The wallets were funded just 24 hours before the attack announced by Trump, and they bought massive positions in the prediction market. One account placed over 560,000 shares at 10.8 cents each, investing around $560,000. When the market settled at one dollar, that became a clean profit. Another wallet bought nearly 150,000 shares at 20 cents. All six accounts were created in February and showed no activity beyond these specific bets. The total volume in that contract reached nearly $90 million.
What stands out most is that Bubblemaps identified these wallets were funded through similar routes, suggesting coordination. The attack caused Bitcoin’s price to drop while Hyperliquid oil futures surged, typical of what you see during major geopolitical movements.

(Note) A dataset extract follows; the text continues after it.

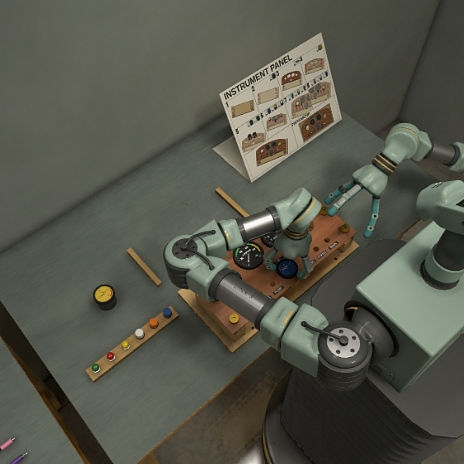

This raises a topic that U.S. regulators are increasingly taking seriously: how to oversee insider trading in prediction markets. The platform Kalshi has already suspended and fined users for this. Just this week, they sanctioned a visual effects editor from MrBeast who allegedly traded with insider information about a show’s results. The CFTC has issued clear warnings: insider trading on event contracts can violate the law.
The most absurd part is that there was also a case where traders appeared to engage in insider trading on a market specifically designed to detect insider trading. ZachXBT hinted he would investigate a crypto platform, and someone created a contract on Polymarket betting on who would be named. When he revealed it was Axiom, Lookonchain identified 12 wallets that had already heavily bet on that company. It’s almost comical if it weren’t so concerning.
What I see here is that as prediction markets scale, so does the sophistication of those trying to exploit non-public information. Regulators are reacting, but they’re always a few steps behind. Polymarket and other platforms will need to be much more rigorous in detecting insider trading patterns because these cases are drawing too much attention. It’s a reminder that even in decentralized spaces, asymmetric information remains the most powerful tool.